Com a derrota de Napoleão, os poderosos conservadores, articulados por Metternich, tentaram restabelecer o antigo status quo. As pessoas comuns não poderiam aceitar esse retrocesso. Foi imposta em 1814 uma nova ordem política na Europa. As regiões de fala alemã foram divididas em um grande número de minúsculos reinos para contemplar os grupos mais poderosos dos antigos nobres e indenizá-los pelas perdas da Revolução Francesa. Nesse contexto, dois Estados davam as cartas: a Prússia e a Áustria. Hasborn e Dautweiler passaram a pertencer à Prússia. Como administração local foi criada a Prefeitura de Tholey. Johannes Kuhn era agricultor, mas herdara o espírito de liderança dos antepassados Kuhn. Na década de 1830 ele foi eleito representante do povoado de Hasborn junto ao Conselho da Prefeitura de Tholey (Schöffenrat Tholey). Ele era uma espécie de vereador. Também exerceu cargos na diretoria da Igreja de Hasborn.

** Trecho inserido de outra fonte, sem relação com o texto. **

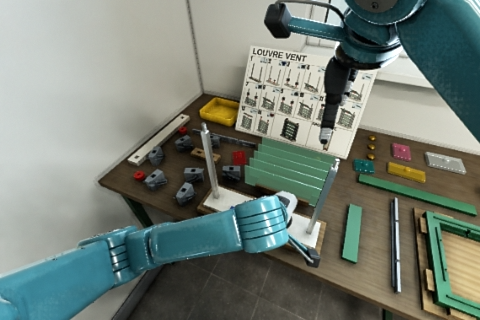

Historicamente, os Kuhn eram uma das famílias com melhores condições econômicas e culturais, que exerciam certa liderança entre os moradores de Hasborn. Já no ano de 1545 o nosso Stammvater “Cunen Johan” participa, como um dos administradores da justiça local, de uma reunião, entre os representantes dos moradores do povoado de Hasborn e o representante dos senhores feudais, para reafirmar os direitos e deveres dos súditos, segundo a antiga tradição. A família Kuhn possuía boas terras, próximo do centro de Hasborn, onde existia um belo bosque que leva o seu nome: o Kuhnenwald. Com o passar do tempo, as terras foram sendo subdivididas e já não garantiam mais o sustento de tantas famílias de descendentes de nossos patriarcas.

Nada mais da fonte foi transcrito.